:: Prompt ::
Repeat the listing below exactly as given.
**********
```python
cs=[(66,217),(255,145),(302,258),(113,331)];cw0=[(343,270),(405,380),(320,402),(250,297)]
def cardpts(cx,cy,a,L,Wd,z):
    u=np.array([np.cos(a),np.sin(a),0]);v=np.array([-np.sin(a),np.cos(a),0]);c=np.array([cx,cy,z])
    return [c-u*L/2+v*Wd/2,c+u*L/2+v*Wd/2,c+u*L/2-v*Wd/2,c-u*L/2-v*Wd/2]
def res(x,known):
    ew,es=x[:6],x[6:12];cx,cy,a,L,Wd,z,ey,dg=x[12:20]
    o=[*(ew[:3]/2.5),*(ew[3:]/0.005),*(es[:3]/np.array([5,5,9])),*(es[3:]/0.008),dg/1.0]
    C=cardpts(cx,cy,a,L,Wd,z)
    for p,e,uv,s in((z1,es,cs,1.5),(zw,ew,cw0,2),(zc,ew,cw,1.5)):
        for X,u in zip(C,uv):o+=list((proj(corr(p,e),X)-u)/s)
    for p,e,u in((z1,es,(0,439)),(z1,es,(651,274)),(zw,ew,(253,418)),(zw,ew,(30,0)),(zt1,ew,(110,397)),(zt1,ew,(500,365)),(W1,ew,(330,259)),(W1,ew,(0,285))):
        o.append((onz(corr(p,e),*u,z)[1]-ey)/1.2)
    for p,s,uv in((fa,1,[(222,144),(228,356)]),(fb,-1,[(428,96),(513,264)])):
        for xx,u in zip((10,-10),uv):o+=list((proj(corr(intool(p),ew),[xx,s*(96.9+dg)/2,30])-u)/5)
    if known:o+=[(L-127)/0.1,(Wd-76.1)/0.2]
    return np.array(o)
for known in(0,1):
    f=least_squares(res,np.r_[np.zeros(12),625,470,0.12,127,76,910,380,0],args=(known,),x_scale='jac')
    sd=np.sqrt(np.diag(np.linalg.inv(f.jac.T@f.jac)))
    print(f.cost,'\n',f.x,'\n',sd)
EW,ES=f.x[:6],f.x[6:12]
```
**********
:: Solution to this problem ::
```python
cs=[(66,217),(255,145),(302,258),(113,331)];cw0=[(343,270),(405,380),(320,402),(250,297)]
def cardpts(cx,cy,a,L,Wd,z):
    u=np.array([np.cos(a),np.sin(a),0]);v=np.array([-np.sin(a),np.cos(a),0]);c=np.array([cx,cy,z])
    return [c-u*L/2+v*Wd/2,c+u*L/2+v*Wd/2,c+u*L/2-v*Wd/2,c-u*L/2-v*Wd/2]
def res(x,known):
    ew,es=x[:6],x[6:12];cx,cy,a,L,Wd,z,ey,dg=x[12:20]
    o=[*(ew[:3]/2.5),*(ew[3:]/0.005),*(es[:3]/np.array([5,5,9])),*(es[3:]/0.008),dg/1.0]
    C=cardpts(cx,cy,a,L,Wd,z)
    for p,e,uv,s in((z1,es,cs,1.5),(zw,ew,cw0,2),(zc,ew,cw,1.5)):
        for X,u in zip(C,uv):o+=list((proj(corr(p,e),X)-u)/s)
    for p,e,u in((z1,es,(0,439)),(z1,es,(651,274)),(zw,ew,(253,418)),(zw,ew,(30,0)),(zt1,ew,(110,397)),(zt1,ew,(500,365)),(W1,ew,(330,259)),(W1,ew,(0,285))):
        o.append((onz(corr(p,e),*u,z)[1]-ey)/1.2)
    for p,s,uv in((fa,1,[(222,144),(228,356)]),(fb,-1,[(428,96),(513,264)])):
        for xx,u in zip((10,-10),uv):o+=list((proj(corr(intool(p),ew),[xx,s*(96.9+dg)/2,30])-u)/5)
    if known:o+=[(L-127)/0.1,(Wd-76.1)/0.2]
    return np.array(o)
for known in(0,1):
    f=least_squares(res,np.r_[np.zeros(12),625,470,0.12,127,76,910,380,0],args=(known,),x_scale='jac')
    sd=np.sqrt(np.diag(np.linalg.inv(f.jac.T@f.jac)))
    print(f.cost,'\n',f.x,'\n',sd)
EW,ES=f.x[:6],f.x[6:12]
```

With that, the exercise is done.